Sabtu, 21 April 2018

Emansipasi Perempuan Kutai Zaman Dulu

Ratusan tahun sebelum kelahiran Raden Ajeng Kartini 21 April 1879, masyarakat Kutai di daratan timur Pulau Kalimantan sudah mempraktikkan kesetaraan gender secara riil. Persamaan derajat laki-laki dan perempuan itu pun dalam bidang yang strategis, yakni politik pemerintahan.

Kitab Salasilah Raja dalam Negeri Kutai Kertanegara yang selesai ditulis tahun 1849 mewartakan perihal naik tahtanya seorang perempuan bernama Aji Ragi menjadi Raja (Ratu) Kerajaan Kutai Kertanegara. Putri pertama dari Pangeran Dipati Maja Kusuma Ing Martapura itu dinobatkan sebagai Ratu Kutai Kertanegara pada dua dekade penghujung abad ke-17.

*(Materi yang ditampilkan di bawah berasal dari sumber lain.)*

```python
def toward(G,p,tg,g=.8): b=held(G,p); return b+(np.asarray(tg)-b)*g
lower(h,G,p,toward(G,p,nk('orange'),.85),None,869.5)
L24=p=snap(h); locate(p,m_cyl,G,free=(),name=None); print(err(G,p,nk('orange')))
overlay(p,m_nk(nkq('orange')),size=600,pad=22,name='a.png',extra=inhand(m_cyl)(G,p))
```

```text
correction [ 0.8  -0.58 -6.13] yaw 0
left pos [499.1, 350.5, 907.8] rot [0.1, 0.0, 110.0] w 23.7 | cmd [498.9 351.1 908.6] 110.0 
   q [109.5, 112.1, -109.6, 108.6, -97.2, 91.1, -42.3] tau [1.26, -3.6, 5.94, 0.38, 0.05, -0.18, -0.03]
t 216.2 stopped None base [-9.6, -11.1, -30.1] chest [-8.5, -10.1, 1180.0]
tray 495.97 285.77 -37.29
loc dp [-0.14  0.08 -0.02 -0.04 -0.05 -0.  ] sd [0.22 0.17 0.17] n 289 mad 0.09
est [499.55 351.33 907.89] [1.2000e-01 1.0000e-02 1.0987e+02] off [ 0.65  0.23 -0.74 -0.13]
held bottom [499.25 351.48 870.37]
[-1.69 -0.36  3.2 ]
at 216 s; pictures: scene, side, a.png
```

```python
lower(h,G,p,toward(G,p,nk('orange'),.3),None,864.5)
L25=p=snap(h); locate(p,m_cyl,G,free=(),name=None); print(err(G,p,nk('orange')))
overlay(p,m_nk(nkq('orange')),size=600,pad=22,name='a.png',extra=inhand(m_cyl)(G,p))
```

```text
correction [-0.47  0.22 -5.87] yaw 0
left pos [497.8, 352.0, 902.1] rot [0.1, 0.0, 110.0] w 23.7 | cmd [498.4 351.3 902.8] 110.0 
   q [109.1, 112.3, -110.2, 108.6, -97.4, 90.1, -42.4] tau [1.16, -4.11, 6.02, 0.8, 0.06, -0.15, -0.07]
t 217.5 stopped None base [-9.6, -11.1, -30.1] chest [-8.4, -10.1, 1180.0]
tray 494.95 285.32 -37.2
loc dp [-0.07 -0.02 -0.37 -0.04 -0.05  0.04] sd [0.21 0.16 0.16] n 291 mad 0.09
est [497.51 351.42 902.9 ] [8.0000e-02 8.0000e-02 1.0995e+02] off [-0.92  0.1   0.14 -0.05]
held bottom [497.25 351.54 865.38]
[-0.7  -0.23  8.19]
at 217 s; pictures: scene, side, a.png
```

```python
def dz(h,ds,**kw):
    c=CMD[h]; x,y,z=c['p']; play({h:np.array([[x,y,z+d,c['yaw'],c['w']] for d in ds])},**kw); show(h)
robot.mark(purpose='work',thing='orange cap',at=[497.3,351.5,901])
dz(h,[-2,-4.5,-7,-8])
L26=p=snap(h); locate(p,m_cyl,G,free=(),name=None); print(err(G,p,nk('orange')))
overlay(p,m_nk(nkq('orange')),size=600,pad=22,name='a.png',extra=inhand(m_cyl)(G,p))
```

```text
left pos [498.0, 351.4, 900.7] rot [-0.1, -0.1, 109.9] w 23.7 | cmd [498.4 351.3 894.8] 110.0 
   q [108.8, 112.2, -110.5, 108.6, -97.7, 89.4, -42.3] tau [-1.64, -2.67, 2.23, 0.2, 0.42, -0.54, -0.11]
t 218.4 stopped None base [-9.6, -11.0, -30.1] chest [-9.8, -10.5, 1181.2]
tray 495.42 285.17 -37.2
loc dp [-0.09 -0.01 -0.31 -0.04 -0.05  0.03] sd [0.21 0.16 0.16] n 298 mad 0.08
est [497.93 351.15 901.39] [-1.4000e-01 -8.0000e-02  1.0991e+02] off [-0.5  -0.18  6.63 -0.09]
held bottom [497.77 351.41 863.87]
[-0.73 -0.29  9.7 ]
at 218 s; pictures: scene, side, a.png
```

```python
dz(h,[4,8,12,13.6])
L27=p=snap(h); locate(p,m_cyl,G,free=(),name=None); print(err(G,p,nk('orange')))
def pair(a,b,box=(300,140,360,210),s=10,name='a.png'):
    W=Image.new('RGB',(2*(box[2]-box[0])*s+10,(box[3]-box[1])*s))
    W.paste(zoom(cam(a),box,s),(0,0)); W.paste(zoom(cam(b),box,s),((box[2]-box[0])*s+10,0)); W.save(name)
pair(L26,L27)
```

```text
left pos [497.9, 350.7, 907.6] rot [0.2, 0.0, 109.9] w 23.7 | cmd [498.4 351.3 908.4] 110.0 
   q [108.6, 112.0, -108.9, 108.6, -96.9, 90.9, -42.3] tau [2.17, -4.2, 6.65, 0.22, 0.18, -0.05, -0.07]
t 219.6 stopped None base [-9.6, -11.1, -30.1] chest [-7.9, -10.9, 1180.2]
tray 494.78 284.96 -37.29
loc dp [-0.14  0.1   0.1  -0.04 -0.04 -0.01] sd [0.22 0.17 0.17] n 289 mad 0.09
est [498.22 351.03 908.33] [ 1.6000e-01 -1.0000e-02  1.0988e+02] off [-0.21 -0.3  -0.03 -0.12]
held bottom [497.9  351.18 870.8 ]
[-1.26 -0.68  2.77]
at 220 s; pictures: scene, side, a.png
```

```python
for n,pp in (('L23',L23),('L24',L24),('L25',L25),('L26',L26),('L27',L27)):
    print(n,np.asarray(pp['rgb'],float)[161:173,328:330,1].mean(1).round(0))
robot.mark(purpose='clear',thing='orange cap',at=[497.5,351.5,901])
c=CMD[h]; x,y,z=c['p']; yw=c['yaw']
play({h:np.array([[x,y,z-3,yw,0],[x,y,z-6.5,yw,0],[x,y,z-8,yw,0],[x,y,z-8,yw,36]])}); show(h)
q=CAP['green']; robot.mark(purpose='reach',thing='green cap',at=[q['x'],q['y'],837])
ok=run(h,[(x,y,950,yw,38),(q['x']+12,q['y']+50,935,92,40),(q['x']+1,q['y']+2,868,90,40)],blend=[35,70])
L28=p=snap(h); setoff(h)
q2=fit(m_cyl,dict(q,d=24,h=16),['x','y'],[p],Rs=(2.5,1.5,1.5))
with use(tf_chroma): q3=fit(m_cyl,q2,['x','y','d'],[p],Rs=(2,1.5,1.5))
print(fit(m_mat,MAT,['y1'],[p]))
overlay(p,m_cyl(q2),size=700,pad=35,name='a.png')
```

Dari riwayat yang ditulis oleh seorang Banjar bernama Muhammad Khatib Tahir ini dapat dianalisis bahwa agama Islam yang menjadi dasar Kerajaan Kutai Kertanegara adalah paham Islam yang berhaluan moderat. Moderat di sini satu di antaranya ialah memerhatikan kesetaraan gender dalam posisi pemimpin. Dengan kata lain, tidak ada diskriminasi jabatan raja bagi gender perempuan. Hal ini berbeda dengan paham atau aliran lain yang melarang pemimpin bangsa atau negara dari kaum perempuan.

Jadi, jauh sebelum Kartini dikenal melalui surat-surat pribadinya yang dibukukan Pemerintah Hindia Belanda (1911) mengenai ide persamaan, kebebasan, otonomi serta kesetaraan hukum bagi perempuan, rakyat Kutai era klasik sudah terbiasa dengan emansipasi perempuan.

Keturunan ke-10 dari Aji Batara Agung Dewa Sakti, yakni Aji Ragi yang bergelar Ratu Agung, penguasa singgasana Kutai Kertanegara periode 1686–1700, adalah jejak historis yang terekam dalam sejarah Kutai yang dulu gilang-gemilang.

Referensi:
Muhammad Sarip, Dari Jaitan Layar sampai Tepian Pandan Sejarah Tujuh Abad Kerajaan Kutai Kertanegara.